Mysuru, November 14:- In India, Children’s Day is celebrated on November 14 every year. However, Universal Children’s Day, which is recommended by the United Nations (UN), is celebrated on November 20 every year, coinciding with the day on which the ‘Declaration of the Rights of the Children’ was adopted by the UN and the convention on children’s rights held in 1990. India was also celebrating Children’s Day on November 20, prior to the death of Jawaharlal Nehru, the first Prime Minister of our country in 1964. Later, it was changed to November 14, as a tribute to Nehru, coinciding with his birthday. Nehru loved the children more and was keen on the development and education of children.
As children are more vulnerable in the population, in many countries, Children’s Day is celebrated as the day for the protection of children. This day should be used to initiate action to benefit and promote the welfare of the children and reduce atrocities and abuses against children. As Nehru rightly said, “The children of today will make the India of tomorrow. The way we bring them up will determine the future of the country,” teaching the values of life, discipline and culture can make them grow as responsible citizens of tomorrow, with harmonious development of the personality.

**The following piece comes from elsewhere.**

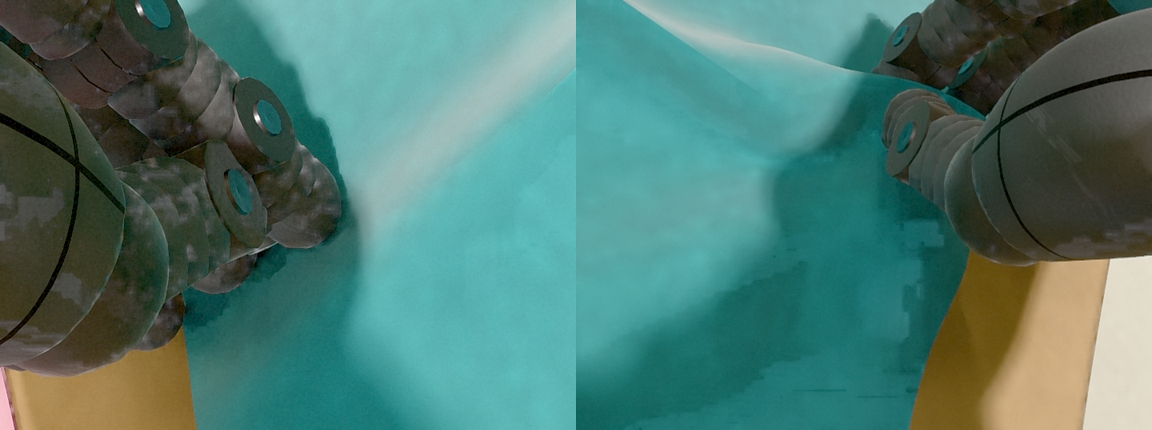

Today’s children are facing many challenges. Children’s requirements as indicated in several Sustainable Development Goals (SDGs) of the UN, like poverty (Goal 1), hunger (Goal 2), health (Goal 3), education (Goal 4), gender equality (Goal 5), climate change (Goal 13) or violence against children (Goal 16.2) needs to be addressed for sustainable development of children. Sex ratio at birth is still a major concern in the country as a whole and in particular in some states.
In our country, discrimination is being shown towards educating boys and girls, mainly in financially weaker sections and among rural communities. Children in poor families are forced to work due to financial constraints to send them to school or sustain the family living.
Child marriage is another area where we have to focus. Minor marriages, especially, girls’ less than 18 years, though reduced, still exists in our country.
Crimes against children especially female children are frequently being reported. Sexual abuse even in infants and less than five years old are also being reported occasionally in the country. Trafficking the children and forcing them to do anti-social activities are also in the news.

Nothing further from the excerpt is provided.